И вот однажды в кишлак заявился Одноглазый. Нет, что ни говорите, а предчувствие всё-таки существует. Максуд возненавидел его с первого взгляда, как бывает, наверное, с первого взгляда любовь. Разница только в том, что любовь впоследствии переходит в привычку, а к ненависти привыкнуть невозможно. И, казалось бы, поначалу ничто не предвещало в нём закостенелого негодяя, напротив: приехал на фешенебельном джипе, одет был с иголочки в заведомо модный белый костюм, глаза, в том числе и тот, которого не было, скрывали дорогие, если судить по наклейке, противосолнечные очки. Войдя к ним в хижину, он щедро одарил детишек леденцами, а ошалевшему Максуду вдобавок вручил нечто совершенно невиданное – красную пластмассовую МАШИНУ с блестящими колёсами, до невероятия схожую с той, на которой приехал сам добрый факир. Однако было в этом субъекте что-то омерзительное, змеиное, то, что взрослыми словами не выразить, а понять можно только детским неискушённым сердцем, и проявлялось оно в какой-то отрепетированно-слащавой улыбке.
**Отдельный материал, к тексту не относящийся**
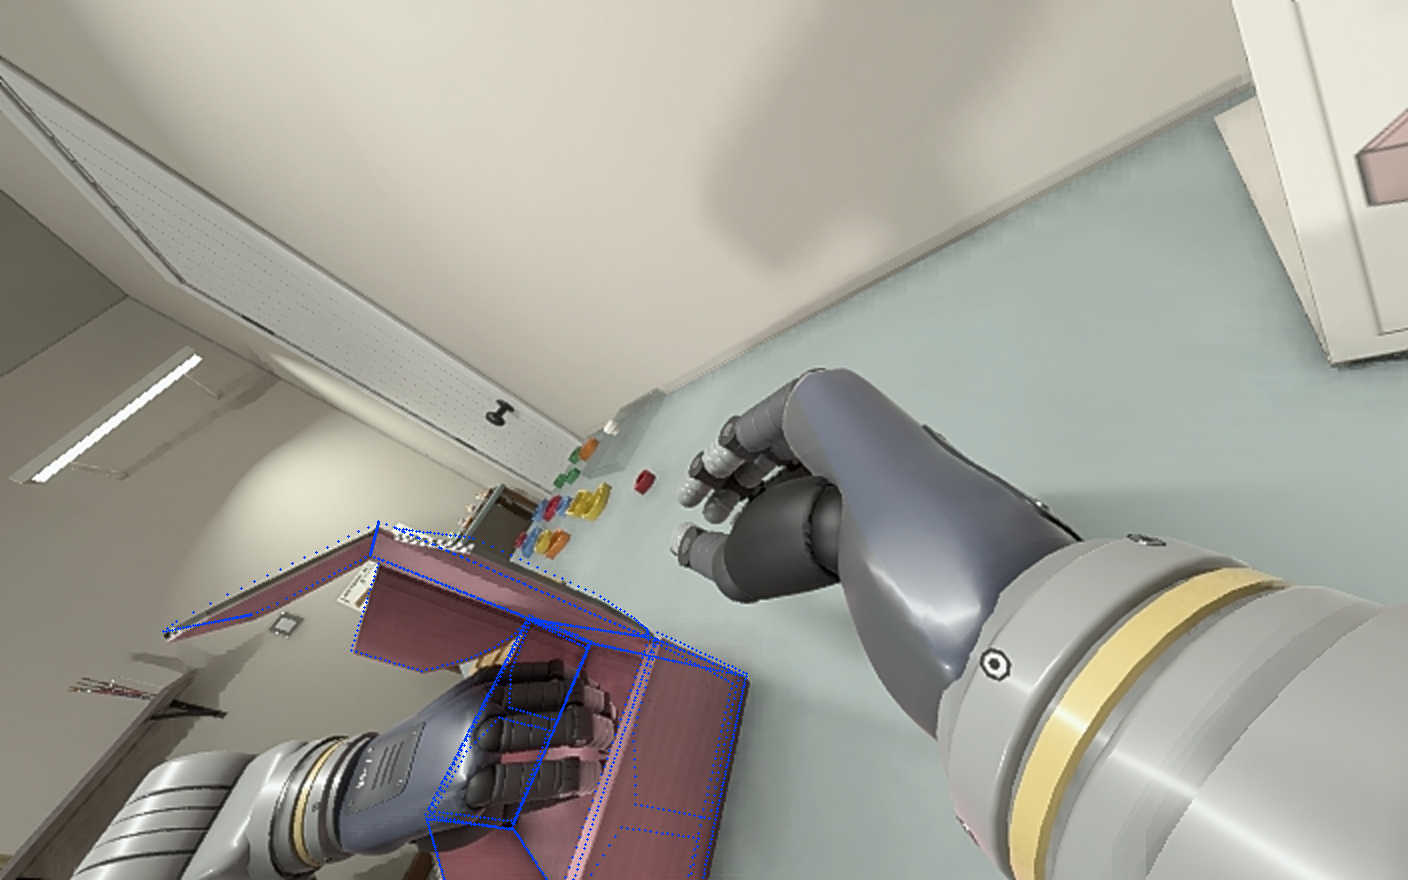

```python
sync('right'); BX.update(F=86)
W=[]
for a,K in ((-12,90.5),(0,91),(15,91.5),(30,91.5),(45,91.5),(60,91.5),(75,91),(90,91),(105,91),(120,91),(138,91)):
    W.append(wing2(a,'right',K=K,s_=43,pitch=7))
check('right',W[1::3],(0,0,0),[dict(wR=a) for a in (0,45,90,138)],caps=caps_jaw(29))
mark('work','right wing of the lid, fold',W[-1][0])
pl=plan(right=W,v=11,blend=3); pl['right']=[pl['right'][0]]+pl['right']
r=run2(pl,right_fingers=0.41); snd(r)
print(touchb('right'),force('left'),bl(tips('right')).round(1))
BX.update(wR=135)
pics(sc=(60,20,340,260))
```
Добрые факиры так не улыбаются. Так улыбается уличный подонок, готовясь ударить тебя кастетом, в то время как его кореша аккуратно выкручивают тебе руки. И была какая-то сила, которая заставила Максуда отказаться от протянутого к самому его лицу сказочно шикарного подарка.
Тогда Одноглазый уединился с отцом. О чём они говорили, никто не слышал – для разговора Одноглазый увозил куда-то отца на машине, – но вернулся отец не просто ещё более сумрачным, но и по-настоящему постаревшим. Никогда после этого Максуд не видел такого рельефного выражения страдания и отчаяния на лице человеческом. Впрочем, он никогда не видел в зеркале самого себя. Карманы отцовских продырявленных джинсов оттопыривали аккуратно перевязанные пачки, которые он тщетно пытался скрыть. А потом, ночью, когда все дети, как казалось взрослым, заснули, отец поднял с постели полумёртвую от усталости мать и долго-долго ей что-то горячо и отрывисто доказывал, шурша при этом какой-то бумагой. Мать возражала, поначалу робко, как будто не веря, затем более настойчиво, и, наконец она разрыдалась, да так бурно, что отцу пришлось её успокаивать. Но и вернувшись на свою нищенскую постель, мать не сомкнула глаз и проплакала до зари.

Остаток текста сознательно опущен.